Em certo grau, o filme de Guto constrói uma nova imagem sobre seu cinema até mesmo para nós, cinéfilos cearenses, que mesmo tão familiares ainda não conhecíamos uma camada sua tão íntima, sensível e mergulhada em dramas mais realistas, mesmo com um documentário emotivo lançado ano passado. A história, porém, de um filho em atrito com o pai enquanto é feito de refém pela covid-19, sabe encontrar seu grau comedido de delírio sobrenatural.
“É o cara que explode o gringo em Bacurau”, escutei alguém explicando quem era Carlos Francisco, aqui interpretando o pai, e que tem uma presença enigmática em tela – a forma como seu rancor emerge com naturalidade, permeado por humor e tensão, é a grande gravidade do filme. Já no seu segundo longa-metragem, Lucas Limeira assume a árdua tarefa de dividir cenas e diálogos que são sempre guiados por ele, o acontecimento indesviável.
Diferente desse contexto de surpresas e “novos rumos”, Leonardo Mouramateus anunciou seu novo longa-metragem sem causar grande expectativa – isso porque ‘Greice’, que estreou em julho nos cinemas brasileiros, parecia só uma extensão da sua brincadeira entre-nações. Como um estudante de cinema literalmente dividido entre Portugal e Brasil, seus primeiros longas refletiam exatamente isso – Antonio Um Dois Três (2017), do qual gostei muito ao ter assistido em plena pandemia, e A Vida São Dois Dias (2022), que me estagnou um pouco logo em seguida.
Quando venceu o prêmio de Filme, Roteiro e Atriz no 13º Olhar de Cinema, porém, algo parecia estar anunciado para além de uma mera continuação dos dois filmes anteriores. O que seria? Quando finalmente me deparei com o filme, em pré-estreia lotada no Cinema do Dragão com presença da equipe, senti imediatamente: era o humor. De forma geral, o dito “Cinema Cearense” não sabe administrar isso muito bem porque nosso carro-chefe são os filmes do Halder Gomes que começaram tão autênticos e se transformaram numa cidade cenográfica da Globo, reiterados por uma visão repetitivamente limitada de uma caricatura indissociável de algo sobre nós criado pelo imaginário do sudeste.
“Meio que é uma comédia”, disse Mouramateus quando estreou seu filme anterior também no Dragão, ano passado.
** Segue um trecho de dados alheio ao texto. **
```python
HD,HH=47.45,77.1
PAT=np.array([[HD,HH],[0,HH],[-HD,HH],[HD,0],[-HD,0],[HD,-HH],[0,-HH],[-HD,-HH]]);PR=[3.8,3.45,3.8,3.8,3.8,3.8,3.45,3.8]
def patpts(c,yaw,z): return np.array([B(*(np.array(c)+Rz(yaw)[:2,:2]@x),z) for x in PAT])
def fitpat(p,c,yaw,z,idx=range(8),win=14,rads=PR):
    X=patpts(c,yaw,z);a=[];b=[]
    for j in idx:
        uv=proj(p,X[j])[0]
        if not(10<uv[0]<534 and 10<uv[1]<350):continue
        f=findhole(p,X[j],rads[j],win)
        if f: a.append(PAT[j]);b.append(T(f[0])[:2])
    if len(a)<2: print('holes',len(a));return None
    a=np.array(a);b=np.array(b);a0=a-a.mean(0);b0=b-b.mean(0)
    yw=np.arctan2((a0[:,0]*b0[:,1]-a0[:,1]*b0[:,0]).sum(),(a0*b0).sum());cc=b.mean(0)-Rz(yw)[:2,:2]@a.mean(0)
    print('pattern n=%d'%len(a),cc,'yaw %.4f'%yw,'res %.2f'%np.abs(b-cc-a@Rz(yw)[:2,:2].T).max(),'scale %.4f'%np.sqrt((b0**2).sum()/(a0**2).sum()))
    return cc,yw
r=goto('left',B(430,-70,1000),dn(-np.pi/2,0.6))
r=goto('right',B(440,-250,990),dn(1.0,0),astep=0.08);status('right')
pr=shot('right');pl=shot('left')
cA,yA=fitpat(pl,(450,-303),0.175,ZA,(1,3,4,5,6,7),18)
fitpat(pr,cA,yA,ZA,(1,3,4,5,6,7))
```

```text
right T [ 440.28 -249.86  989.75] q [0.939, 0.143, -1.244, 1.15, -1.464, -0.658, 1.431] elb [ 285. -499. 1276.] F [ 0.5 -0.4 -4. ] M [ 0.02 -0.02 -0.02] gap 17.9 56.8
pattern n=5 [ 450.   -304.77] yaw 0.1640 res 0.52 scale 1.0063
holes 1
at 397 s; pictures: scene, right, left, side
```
A declaração soou mais engraçada que a própria história, cujo humor era constantemente engasgado e difícil de se relacionar. ‘Greice’, porém, é outra coisa, algo que o autor ainda não tinha até aqui. É um humor que parece eventual, efêmero, e que tem mesmo a cara do nosso cotidiano. Amandyra e Dipas, artistas que eu desconhecia como atores, parecem nascidos para esses personagens, atraídos por uma sinergia contagiante que explode discretamente sempre que estão juntos em tela.
Na trama, Greice “foge” da universidade que estuda em Lisboa após ser responsabilizada pela queima acidental de um item histórico do campus. Na busca pela regularização do seu visto europeu sem que esse incidente a deporte de Portugal, ela brota em Fortaleza na missão de passar desapercebida pelos seus conterrâneos, até mesmo da mãe.
Depois deste grande rodeio para apresentar filmes tão diferentes, que calharam de serem dirigidos por diretores cearenses tão presentes no cenário audiovisual do Estado no que talvez tenha sido seu primeiro grande momento de projeção nacional e internacional neste acelerado século XXI, chego no ponto central: a coincidência dessas duas histórias estarem mediadas por uma ponte afetiva e literal entre Fortaleza e Lisboa.
Em ‘Estranho Caminho’, David vem a Fortaleza participar de um festival de cinema que é cancelado por conta da pandemia. Ele vai reportando a estadia para sua namorada que mora em Portugal e, pela forma como conversa nostálgico com os amigos, vamos entendendo que ele não mora mais aqui. De certa forma, a relação arisca que ele tem com o pai entra em sintonia com a estranha sensação que ele precisa encarar ao se sentir estrangeiro na terra em que nasceu. Ele não parece ser bem-vindo nem pelo pai, nem pelo festival que o convidou, nem pela polícia alheia à sua crise e nem pelo hospital ao qual recorre. Ele, de repente, não parece dali.
Na tela, essa angústia ganha imagens disfarçadas de uma grande melancolia – seu rosto dourado no mar sob o pôr-do-sol, as frestas da janela que o alcançam como grades de uma cela, a casa encastelada vinda d’A Misteriosa Morte de Pérola (2014) – codireção com Ticiana Augusto –, além das próprias ruas vazias, escuras e sufocantes que parecem ter saído da solidão com que o Centro de Fortaleza aparece em Os Monstros (2011) – codireção com Pedro Diogenes e Luiz Pretti. Honrando seu próprio passado na criação imagética dessa Fortaleza, Guto também cria uma mensagem sobre ser estrangeiro diante das revoluções de seu antigo coletivo.
No filme do Mouramateus, por outro lado, Greice faz o caminho contrário. Ela acha que vai conseguir passar pelo Ceará como apenas uma “estrangeira”, ansiosa pelo momento em que vai resolver tudo e voltar para Lisboa, mas acaba sendo sugada por um turbilhão. Diferente da angústia de David, ela é constantemente acolhida, mesmo com toda sua dedicação para repelir o carinho que sente sobre a cidade e a vida que tinha – ou tem – ali.
A trama também reserva momentos mais sóbrios para essa dualidade, como o travelling sobre a máscara que esconde o choro de saudade ou a conversa secreta com a irmã debaixo da cama, mas o humor é mesmo o grande mediador dessa conversa. Numa equalização inversa, lembro dos breves momentos em que risadas discretas nos saltam em ‘Estranho Caminho’, como na sequência em que Noá Bonoba interpreta a ironia de uma policial despreocupada com a violência da cidade ou nas patadas que Geraldo (Carlos Francisco) dá diante das mínimas tentativas de aproximação feitas pelo filho.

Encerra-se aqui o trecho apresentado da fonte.